I. THE PLAIN MEANING OF “MINOR CHILD” DOES NOT INCLUDE AN UNBORN FETUS
¶ 28 At the time of the relevant events, Utah Code section 78–11–6 provided that “a parent or guardian may maintain an action for the death or injury of a minor child when the injury or death is caused by the wrongful act or neglect of another.”2 The majority concludes that the meaning of “minor child” in section 78–11–6 creates a cause of action for the wrongful death of a fetus.3 I disagree.
¶ 29 Plain language analysis has two essential characteristics: (1) the definition of the term at issue must be accessible to the average English speaker4 and (2) the “plain” definition must actually be used by English speakers.5 The majority's definition fails on both counts. First, its definition is within the easy reach only of persons with an interest in wrongful death jurisprudence. More critically, the majority's definition of “minor child” is never used by English speakers in day-to-day conversation.

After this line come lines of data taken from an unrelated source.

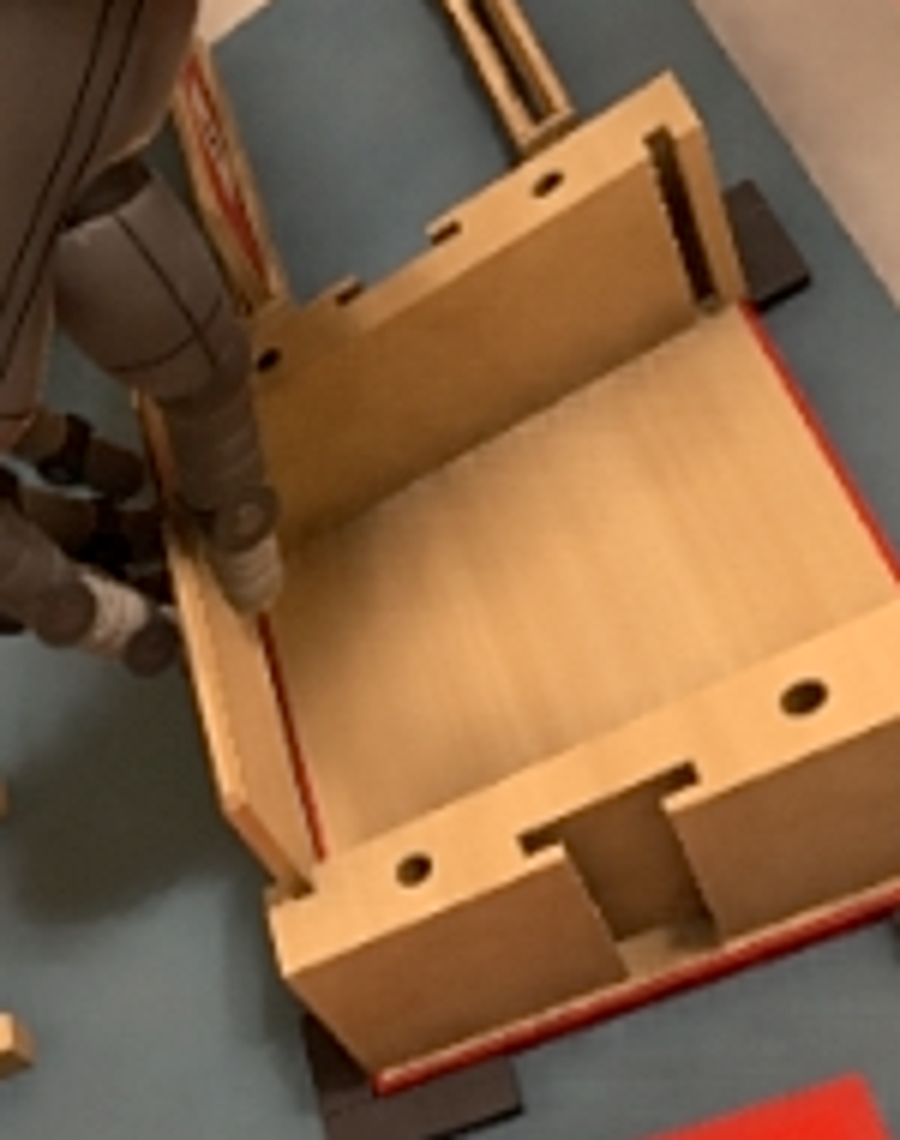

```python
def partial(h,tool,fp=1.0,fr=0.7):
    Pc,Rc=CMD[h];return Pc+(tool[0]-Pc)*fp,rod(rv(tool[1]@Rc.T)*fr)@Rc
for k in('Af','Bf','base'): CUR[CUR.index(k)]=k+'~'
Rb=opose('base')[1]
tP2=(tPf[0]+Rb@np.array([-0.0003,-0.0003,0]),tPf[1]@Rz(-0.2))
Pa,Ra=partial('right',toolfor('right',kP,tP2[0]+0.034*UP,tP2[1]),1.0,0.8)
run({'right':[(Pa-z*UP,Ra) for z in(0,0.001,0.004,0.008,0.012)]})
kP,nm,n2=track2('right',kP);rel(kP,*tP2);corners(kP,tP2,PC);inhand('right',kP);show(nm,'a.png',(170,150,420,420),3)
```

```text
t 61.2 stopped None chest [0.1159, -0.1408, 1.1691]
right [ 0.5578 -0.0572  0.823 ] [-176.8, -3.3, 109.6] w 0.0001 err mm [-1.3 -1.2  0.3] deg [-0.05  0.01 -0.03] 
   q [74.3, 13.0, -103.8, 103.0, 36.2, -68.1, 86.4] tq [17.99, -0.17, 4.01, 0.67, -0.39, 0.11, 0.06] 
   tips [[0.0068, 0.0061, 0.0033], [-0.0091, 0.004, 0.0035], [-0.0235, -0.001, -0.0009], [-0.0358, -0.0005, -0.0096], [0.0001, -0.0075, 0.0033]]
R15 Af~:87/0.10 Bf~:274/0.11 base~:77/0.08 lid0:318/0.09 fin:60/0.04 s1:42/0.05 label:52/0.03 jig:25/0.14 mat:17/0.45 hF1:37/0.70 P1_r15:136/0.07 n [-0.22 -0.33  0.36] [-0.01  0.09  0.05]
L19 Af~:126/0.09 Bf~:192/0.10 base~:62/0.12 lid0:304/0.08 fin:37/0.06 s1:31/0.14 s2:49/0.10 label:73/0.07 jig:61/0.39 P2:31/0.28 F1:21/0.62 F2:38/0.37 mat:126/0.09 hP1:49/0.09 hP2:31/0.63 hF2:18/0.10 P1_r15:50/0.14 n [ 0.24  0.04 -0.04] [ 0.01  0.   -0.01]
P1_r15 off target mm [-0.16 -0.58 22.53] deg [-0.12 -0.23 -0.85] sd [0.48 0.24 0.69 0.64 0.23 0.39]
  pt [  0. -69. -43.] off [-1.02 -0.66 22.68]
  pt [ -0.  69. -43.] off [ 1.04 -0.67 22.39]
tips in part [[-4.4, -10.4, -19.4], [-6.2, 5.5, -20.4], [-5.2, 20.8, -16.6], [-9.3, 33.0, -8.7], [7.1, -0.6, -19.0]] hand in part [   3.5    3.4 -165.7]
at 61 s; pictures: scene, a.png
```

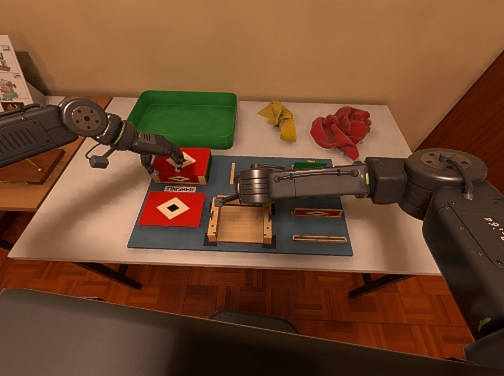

¶ 30 I challenge the assertion in Chief Justice Durham's opinion that “minor child” “in general usage ․ may refer to ․ a fetus.”6 We previously recognized that the scope of the term “child” mandates an independent existence from a mother in Alma Evans Trucking v. Roach.7 In that case, we held that a fetus was not yet a child for purposes of death benefits, and stated:
We believe that the legislature used the word “child” in its ordinary and usual sense, viz., a child which has been born. ․ Until the child is born, it is usually referred to as a child in utero or a fetus. While the legislature ha [s] the power to award benefits to a child in utero, it clearly did not do so. It limited its award to children․ The unborn child in the instant case was [not] ․ a “child” until she was born.8
¶ 31 I concede that the definition of a word used in one context may be simply wrong when used in other contexts. Thus, as an academic matter, the definition of “child” used in Alma Evans Trucking might, in fact, include a fetus in another context. But in Alma Evans Trucking, we determined that, absent specific evidence to the contrary, the definition of “child” in any context means a person who has been born. This is the “ordinary and usual” definition. To conclude that “child” means “fetus” is to adopt a definition that is both out of the realm of the ordinary and the usual.
¶ 32 Contrary to Chief Justice Durham's assertion regarding the general usage of the term, I believe that our State's populace would find the reference to a fetus as a “minor child” quite bizarre. In fact, the usage of “minor child” to refer to a fetus is far from being general. It is unique. It is usage specific to anti-abortion political rhetoric—an issue with which we are not concerned here.
¶ 33 Chief Justice Durham's opinion fails to observe that “our plain language analysis is not so limited that we only inquire into individual words ․ in isolation.”9 Instead, the opinion parses the word “minor” from “child” and proceeds to analyze each word independently.10 The majority concludes that the only purpose of the word “minor” when used in combination with “child” is to fix an upper age limit beyond which one is no longer a “minor child.”11 Paradoxically, the majority declares that the word “child” has no lower age-limit.12 Thus, reasons the majority, when the two words are combined, “minor child” is merely a temporal definition that means “beginning at conception” and enduring until the statutory age of majority.13
¶ 34 I am troubled by Chief Justice Durham's reliance on, what is in my view, a peculiar dictionary definition of “child” that extends childhood to a pre-viable fetus. Recently there has been much discussion about how we, as a court, go about the important work of ascertaining whether a word or phrase is “plain” and, if it is, how we come to know what it means. While dictionary definitions may be a useful starting point in plain language analysis, they are not determinative, and their use should not be indiscriminate.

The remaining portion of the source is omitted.